EPA supports state revisions on haze rule; utilities still plan to reduce nitrogen-oxide emissions

Westside Eagle Observer/RANDY MOLL Flint Creek Power Plant is a landmark in the Gentry area. It is here pictured on a cold January day.

Westside Eagle Observer/RANDY MOLL Flint Creek Power Plant is a landmark in the Gentry area. It is here pictured on a cold January day.

Wednesday, February 7, 2018

ARKANSAS -- The U.S. Environmental Protection Agency has approved Arkansas' plan to implement part of a federal rule designed to enhance visibility in national wilderness areas, the agency announced last week, but it won't change utilities' plans for complying with the rule.

The agency approved the Arkansas Department of Environmental Quality's plan to reduce nitrogen-oxide emissions in the state, which is among the less contentious portions of the Regional Haze Rule.

The most contentious portion of the plan -- estimated by utilities to cost them more than $2 billion and estimated by the EPA to cost less than $500 million -- calls for the reduction of sulfur-dioxide emissions, for which the department has not finalized its changes.

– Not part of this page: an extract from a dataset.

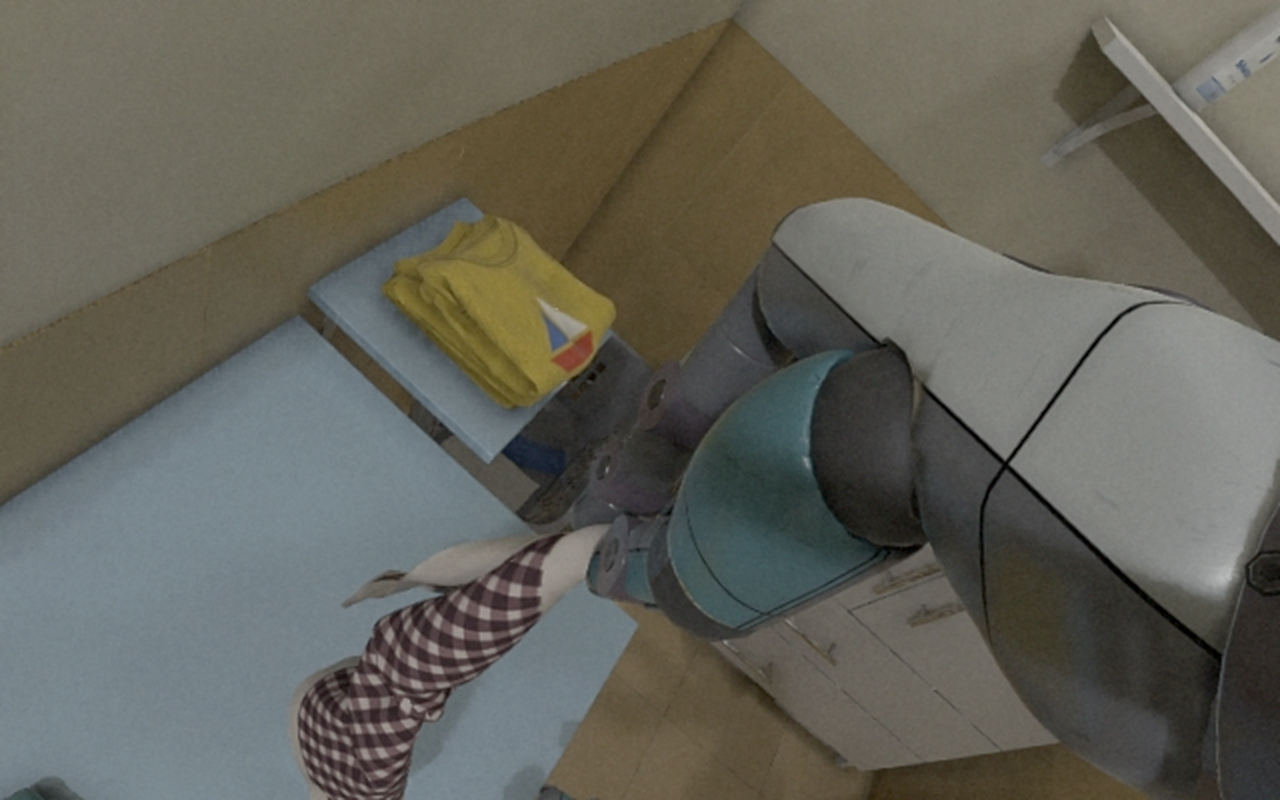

The public comment period on that part of the plan concluded Friday. The rule largely targets coal-fired power plants and other electricity-generating units.

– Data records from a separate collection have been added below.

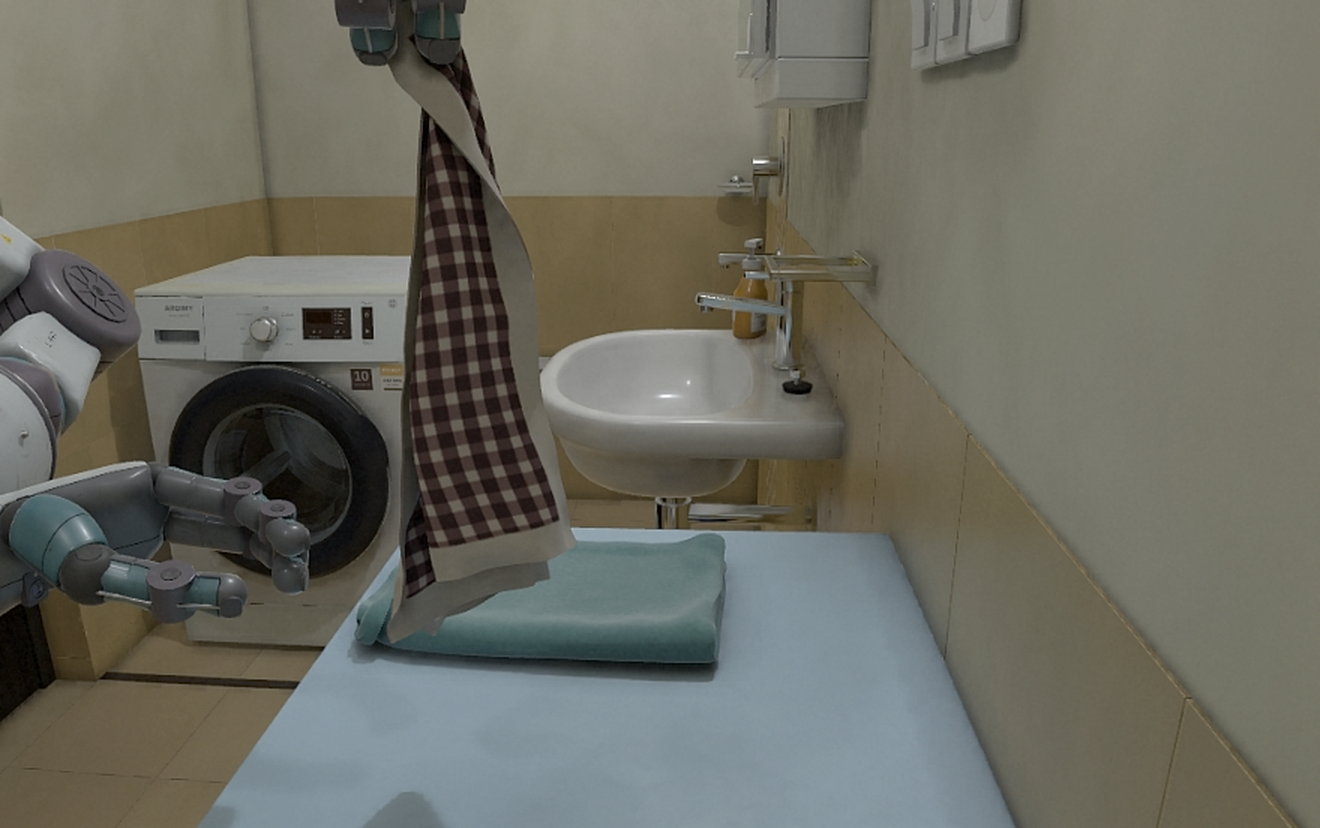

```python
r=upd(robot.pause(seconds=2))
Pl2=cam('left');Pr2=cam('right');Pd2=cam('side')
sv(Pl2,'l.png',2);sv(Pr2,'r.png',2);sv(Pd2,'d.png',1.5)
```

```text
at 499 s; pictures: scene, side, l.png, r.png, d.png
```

The EPA already finalized a plan for implementing the Regional Haze Rule in Arkansas without the state's input after a federal judge's order that the EPA must create one because the state did not do so in a timely manner. That plan remains in effect, but the nitrogen-oxide and sulfur-dioxide emissions portions of it are under a court-ordered stay.

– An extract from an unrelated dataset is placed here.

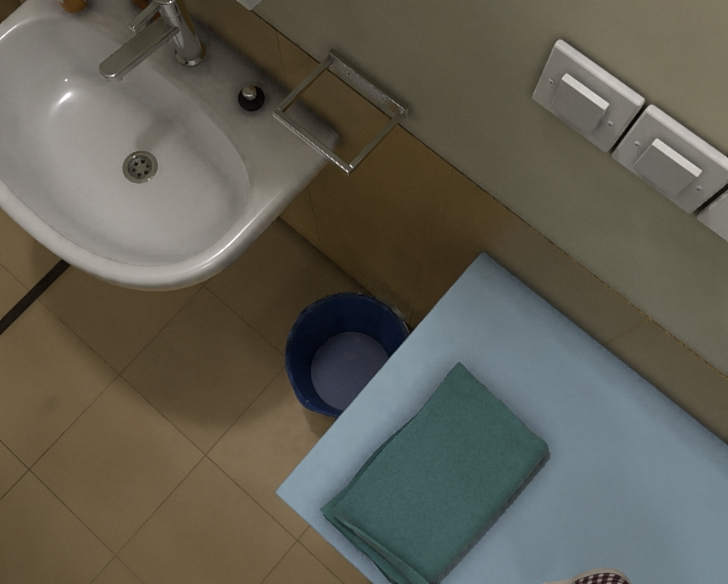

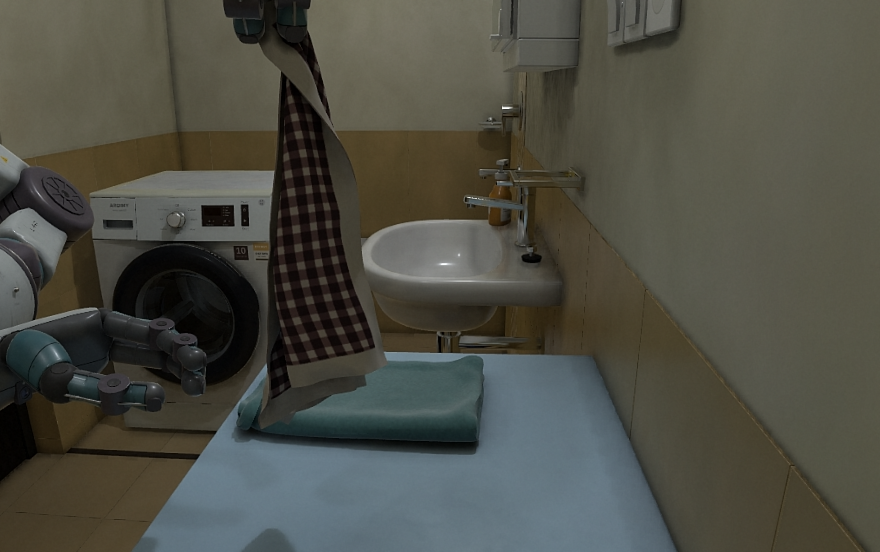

The federal plan uses the EPA's Best Available Retrofit Technology analyses to determine caps for each plant. The state's method would drop those analyses in favor of the EPA's Cross-State Air Pollution Rule, which calls for lower future caps on emissions. The state is already subject to that rule during summer months.

In its decision posted in the Federal Register, the EPA agreed with the department's argument that it could accomplish its requirements for haze by using the Cross-State Air Pollution Rule. But it noted that the rule can only be used in Arkansas' plan if the EPA finalizes its findings that the Cross-State Air Pollution Rule is a better tool than Best Available Retrofit Technology.

Utilities have already moved to comply with the nitrogen oxide portion of the Regional Haze Rule. Required to install low-nitrogen oxide burners on its coal plants by mid-2018 under the federal plan, Entergy Arkansas has already purchased the $18 million equipment for its White Bluff coal plant near Redfield and its Independence coal plant near Newark.

Entergy Arkansas spokesman Kerri Case said the utility still plans to install the burners.

The utility also said it was looking forward to "a continued productive relationship" with the EPA on other aspects of the haze plan.

Southwestern Electric Power Company and the Arkansas Electric Cooperatives long ago purchased the equipment for the Flint Creek coal plant near Gentry. The utilities estimate completing their installation in May.

Uncertainty about litigation over Regional Haze and other air regulations pushed the utilities to install anyway, said Carey Sullivan, a spokesman for Southwestern Electric Power Company.